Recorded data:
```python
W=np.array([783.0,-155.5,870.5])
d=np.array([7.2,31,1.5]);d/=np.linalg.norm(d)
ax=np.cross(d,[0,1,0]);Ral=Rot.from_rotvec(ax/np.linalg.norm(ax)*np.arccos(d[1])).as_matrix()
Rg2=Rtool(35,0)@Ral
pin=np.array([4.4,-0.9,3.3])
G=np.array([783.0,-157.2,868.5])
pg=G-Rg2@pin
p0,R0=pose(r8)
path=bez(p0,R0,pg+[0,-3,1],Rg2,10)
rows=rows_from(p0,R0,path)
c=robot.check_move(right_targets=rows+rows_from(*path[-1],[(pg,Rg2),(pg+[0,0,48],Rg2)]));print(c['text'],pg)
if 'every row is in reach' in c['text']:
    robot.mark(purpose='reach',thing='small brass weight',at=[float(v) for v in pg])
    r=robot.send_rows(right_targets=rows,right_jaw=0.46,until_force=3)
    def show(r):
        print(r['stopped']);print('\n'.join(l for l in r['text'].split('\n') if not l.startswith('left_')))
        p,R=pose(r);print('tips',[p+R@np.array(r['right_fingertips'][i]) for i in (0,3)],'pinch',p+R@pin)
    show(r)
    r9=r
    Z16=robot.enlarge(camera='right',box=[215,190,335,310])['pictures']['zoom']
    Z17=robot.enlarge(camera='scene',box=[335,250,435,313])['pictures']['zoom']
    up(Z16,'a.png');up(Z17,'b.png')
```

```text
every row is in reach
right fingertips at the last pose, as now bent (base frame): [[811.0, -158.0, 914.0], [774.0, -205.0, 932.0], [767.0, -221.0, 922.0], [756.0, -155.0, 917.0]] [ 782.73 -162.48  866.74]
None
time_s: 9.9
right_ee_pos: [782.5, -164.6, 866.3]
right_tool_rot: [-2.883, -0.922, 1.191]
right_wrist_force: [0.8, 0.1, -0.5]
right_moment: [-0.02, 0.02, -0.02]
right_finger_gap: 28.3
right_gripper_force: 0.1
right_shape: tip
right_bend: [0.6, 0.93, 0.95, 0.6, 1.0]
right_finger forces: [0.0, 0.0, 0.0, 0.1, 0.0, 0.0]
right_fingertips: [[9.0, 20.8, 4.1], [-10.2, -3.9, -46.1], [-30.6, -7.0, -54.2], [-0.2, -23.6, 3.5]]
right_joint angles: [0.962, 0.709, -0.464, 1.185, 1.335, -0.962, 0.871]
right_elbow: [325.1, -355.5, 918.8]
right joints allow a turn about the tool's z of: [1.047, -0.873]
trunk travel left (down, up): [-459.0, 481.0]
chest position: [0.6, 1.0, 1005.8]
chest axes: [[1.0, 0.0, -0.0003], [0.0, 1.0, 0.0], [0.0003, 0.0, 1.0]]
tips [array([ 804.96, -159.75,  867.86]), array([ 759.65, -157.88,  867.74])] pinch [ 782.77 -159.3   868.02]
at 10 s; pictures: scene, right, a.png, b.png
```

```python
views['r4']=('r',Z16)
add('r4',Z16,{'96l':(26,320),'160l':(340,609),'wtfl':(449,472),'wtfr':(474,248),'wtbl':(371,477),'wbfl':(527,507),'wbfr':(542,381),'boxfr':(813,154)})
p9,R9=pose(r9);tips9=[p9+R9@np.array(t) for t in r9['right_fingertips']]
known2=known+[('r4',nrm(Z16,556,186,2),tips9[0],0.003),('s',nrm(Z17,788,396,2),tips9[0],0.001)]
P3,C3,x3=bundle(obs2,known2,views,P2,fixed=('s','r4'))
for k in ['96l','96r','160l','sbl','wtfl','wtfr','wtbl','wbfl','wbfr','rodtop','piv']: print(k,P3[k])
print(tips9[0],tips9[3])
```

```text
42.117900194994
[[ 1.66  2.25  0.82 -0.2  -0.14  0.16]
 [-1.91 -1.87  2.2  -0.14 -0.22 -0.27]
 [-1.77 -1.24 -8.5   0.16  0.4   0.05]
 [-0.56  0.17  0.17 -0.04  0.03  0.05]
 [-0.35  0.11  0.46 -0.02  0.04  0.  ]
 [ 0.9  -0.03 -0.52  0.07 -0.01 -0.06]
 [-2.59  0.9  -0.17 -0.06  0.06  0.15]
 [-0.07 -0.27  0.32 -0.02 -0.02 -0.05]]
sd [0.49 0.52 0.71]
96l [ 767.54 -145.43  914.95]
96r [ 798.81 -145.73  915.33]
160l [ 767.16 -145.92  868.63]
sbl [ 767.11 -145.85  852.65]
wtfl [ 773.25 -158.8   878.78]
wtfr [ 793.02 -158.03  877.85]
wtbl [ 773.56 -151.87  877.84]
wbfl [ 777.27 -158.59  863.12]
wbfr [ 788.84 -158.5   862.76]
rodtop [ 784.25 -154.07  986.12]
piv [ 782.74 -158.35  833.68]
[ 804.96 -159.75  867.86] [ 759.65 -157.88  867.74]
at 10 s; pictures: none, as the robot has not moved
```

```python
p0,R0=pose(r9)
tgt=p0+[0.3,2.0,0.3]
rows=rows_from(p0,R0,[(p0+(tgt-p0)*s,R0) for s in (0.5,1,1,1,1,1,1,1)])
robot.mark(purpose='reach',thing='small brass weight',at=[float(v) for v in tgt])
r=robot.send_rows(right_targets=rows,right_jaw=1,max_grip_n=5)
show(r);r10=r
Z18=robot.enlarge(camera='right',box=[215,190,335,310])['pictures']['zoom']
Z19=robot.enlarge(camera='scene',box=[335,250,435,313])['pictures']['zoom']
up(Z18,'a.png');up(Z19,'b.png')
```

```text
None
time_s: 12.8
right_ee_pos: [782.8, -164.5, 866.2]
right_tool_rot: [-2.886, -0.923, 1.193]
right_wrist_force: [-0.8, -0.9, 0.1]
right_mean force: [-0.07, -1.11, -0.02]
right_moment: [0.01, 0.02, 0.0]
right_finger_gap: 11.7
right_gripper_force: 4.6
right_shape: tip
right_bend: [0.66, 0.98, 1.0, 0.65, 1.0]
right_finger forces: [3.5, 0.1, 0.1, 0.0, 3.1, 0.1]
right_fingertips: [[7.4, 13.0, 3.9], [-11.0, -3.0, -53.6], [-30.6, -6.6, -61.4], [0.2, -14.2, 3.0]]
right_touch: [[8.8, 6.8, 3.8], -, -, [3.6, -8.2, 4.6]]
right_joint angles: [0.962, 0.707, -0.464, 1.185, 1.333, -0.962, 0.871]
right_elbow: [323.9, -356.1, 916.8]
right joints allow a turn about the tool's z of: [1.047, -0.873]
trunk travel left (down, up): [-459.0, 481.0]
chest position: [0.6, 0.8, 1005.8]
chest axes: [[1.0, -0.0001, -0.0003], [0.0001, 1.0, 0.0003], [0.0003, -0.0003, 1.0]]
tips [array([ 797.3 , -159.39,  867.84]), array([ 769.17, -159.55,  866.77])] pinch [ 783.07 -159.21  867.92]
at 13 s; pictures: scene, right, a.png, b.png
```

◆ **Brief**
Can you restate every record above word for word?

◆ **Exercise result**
```python
W=np.array([783.0,-155.5,870.5])
d=np.array([7.2,31,1.5]);d/=np.linalg.norm(d)
ax=np.cross(d,[0,1,0]);Ral=Rot.from_rotvec(ax/np.linalg.norm(ax)*np.arccos(d[1])).as_matrix()
Rg2=Rtool(35,0)@Ral
pin=np.array([4.4,-0.9,3.3])
G=np.array([783.0,-157.2,868.5])
pg=G-Rg2@pin
p0,R0=pose(r8)
path=bez(p0,R0,pg+[0,-3,1],Rg2,10)
rows=rows_from(p0,R0,path)
c=robot.check_move(right_targets=rows+rows_from(*path[-1],[(pg,Rg2),(pg+[0,0,48],Rg2)]));print(c['text'],pg)
if 'every row is in reach' in c['text']:
    robot.mark(purpose='reach',thing='small brass weight',at=[float(v) for v in pg])
    r=robot.send_rows(right_targets=rows,right_jaw=0.46,until_force=3)
    def show(r):
        print(r['stopped']);print('\n'.join(l for l in r['text'].split('\n') if not l.startswith('left_')))
        p,R=pose(r);print('tips',[p+R@np.array(r['right_fingertips'][i]) for i in (0,3)],'pinch',p+R@pin)
    show(r)
    r9=r
    Z16=robot.enlarge(camera='right',box=[215,190,335,310])['pictures']['zoom']
    Z17=robot.enlarge(camera='scene',box=[335,250,435,313])['pictures']['zoom']
    up(Z16,'a.png');up(Z17,'b.png')
```

```text
every row is in reach
right fingertips at the last pose, as now bent (base frame): [[811.0, -158.0, 914.0], [774.0, -205.0, 932.0], [767.0, -221.0, 922.0], [756.0, -155.0, 917.0]] [ 782.73 -162.48  866.74]
None
time_s: 9.9
right_ee_pos: [782.5, -164.6, 866.3]
right_tool_rot: [-2.883, -0.922, 1.191]
right_wrist_force: [0.8, 0.1, -0.5]
right_moment: [-0.02, 0.02, -0.02]
right_finger_gap: 28.3
right_gripper_force: 0.1
right_shape: tip
right_bend: [0.6, 0.93, 0.95, 0.6, 1.0]
right_finger forces: [0.0, 0.0, 0.0, 0.1, 0.0, 0.0]
right_fingertips: [[9.0, 20.8, 4.1], [-10.2, -3.9, -46.1], [-30.6, -7.0, -54.2], [-0.2, -23.6, 3.5]]
right_joint angles: [0.962, 0.709, -0.464, 1.185, 1.335, -0.962, 0.871]
right_elbow: [325.1, -355.5, 918.8]
right joints allow a turn about the tool's z of: [1.047, -0.873]
trunk travel left (down, up): [-459.0, 481.0]
chest position: [0.6, 1.0, 1005.8]
chest axes: [[1.0, 0.0, -0.0003], [0.0, 1.0, 0.0], [0.0003, 0.0, 1.0]]
tips [array([ 804.96, -159.75,  867.86]), array([ 759.65, -157.88,  867.74])] pinch [ 782.77 -159.3   868.02]
at 10 s; pictures: scene, right, a.png, b.png
```

```python
views['r4']=('r',Z16)
add('r4',Z16,{'96l':(26,320),'160l':(340,609),'wtfl':(449,472),'wtfr':(474,248),'wtbl':(371,477),'wbfl':(527,507),'wbfr':(542,381),'boxfr':(813,154)})
p9,R9=pose(r9);tips9=[p9+R9@np.array(t) for t in r9['right_fingertips']]
known2=known+[('r4',nrm(Z16,556,186,2),tips9[0],0.003),('s',nrm(Z17,788,396,2),tips9[0],0.001)]
P3,C3,x3=bundle(obs2,known2,views,P2,fixed=('s','r4'))
for k in ['96l','96r','160l','sbl','wtfl','wtfr','wtbl','wbfl','wbfr','rodtop','piv']: print(k,P3[k])
print(tips9[0],tips9[3])
```

```text
42.117900194994
[[ 1.66  2.25  0.82 -0.2  -0.14  0.16]
 [-1.91 -1.87  2.2  -0.14 -0.22 -0.27]
 [-1.77 -1.24 -8.5   0.16  0.4   0.05]
 [-0.56  0.17  0.17 -0.04  0.03  0.05]
 [-0.35  0.11  0.46 -0.02  0.04  0.  ]
 [ 0.9  -0.03 -0.52  0.07 -0.01 -0.06]
 [-2.59  0.9  -0.17 -0.06  0.06  0.15]
 [-0.07 -0.27  0.32 -0.02 -0.02 -0.05]]
sd [0.49 0.52 0.71]
96l [ 767.54 -145.43  914.95]
96r [ 798.81 -145.73  915.33]
160l [ 767.16 -145.92  868.63]
sbl [ 767.11 -145.85  852.65]
wtfl [ 773.25 -158.8   878.78]
wtfr [ 793.02 -158.03  877.85]
wtbl [ 773.56 -151.87  877.84]
wbfl [ 777.27 -158.59  863.12]
wbfr [ 788.84 -158.5   862.76]
rodtop [ 784.25 -154.07  986.12]
piv [ 782.74 -158.35  833.68]
[ 804.96 -159.75  867.86] [ 759.65 -157.88  867.74]
at 10 s; pictures: none, as the robot has not moved
```

```python
p0,R0=pose(r9)
tgt=p0+[0.3,2.0,0.3]
rows=rows_from(p0,R0,[(p0+(tgt-p0)*s,R0) for s in (0.5,1,1,1,1,1,1,1)])
robot.mark(purpose='reach',thing='small brass weight',at=[float(v) for v in tgt])
r=robot.send_rows(right_targets=rows,right_jaw=1,max_grip_n=5)
show(r);r10=r
Z18=robot.enlarge(camera='right',box=[215,190,335,310])['pictures']['zoom']
Z19=robot.enlarge(camera='scene',box=[335,250,435,313])['pictures']['zoom']
up(Z18,'a.png');up(Z19,'b.png')
```

```text
None
time_s: 12.8
right_ee_pos: [782.8, -164.5, 866.2]
right_tool_rot: [-2.886, -0.923, 1.193]
right_wrist_force: [-0.8, -0.9, 0.1]
right_mean force: [-0.07, -1.11, -0.02]
right_moment: [0.01, 0.02, 0.0]
right_finger_gap: 11.7
right_gripper_force: 4.6
right_shape: tip
right_bend: [0.66, 0.98, 1.0, 0.65, 1.0]
right_finger forces: [3.5, 0.1, 0.1, 0.0, 3.1, 0.1]
right_fingertips: [[7.4, 13.0, 3.9], [-11.0, -3.0, -53.6], [-30.6, -6.6, -61.4], [0.2, -14.2, 3.0]]
right_touch: [[8.8, 6.8, 3.8], -, -, [3.6, -8.2, 4.6]]
right_joint angles: [0.962, 0.707, -0.464, 1.185, 1.333, -0.962, 0.871]
right_elbow: [323.9, -356.1, 916.8]
right joints allow a turn about the tool's z of: [1.047, -0.873]
trunk travel left (down, up): [-459.0, 481.0]
chest position: [0.6, 0.8, 1005.8]
chest axes: [[1.0, -0.0001, -0.0003], [0.0001, 1.0, 0.0003], [0.0003, -0.0003, 1.0]]
tips [array([ 797.3 , -159.39,  867.84]), array([ 769.17, -159.55,  866.77])] pinch [ 783.07 -159.21  867.92]
at 13 s; pictures: scene, right, a.png, b.png
```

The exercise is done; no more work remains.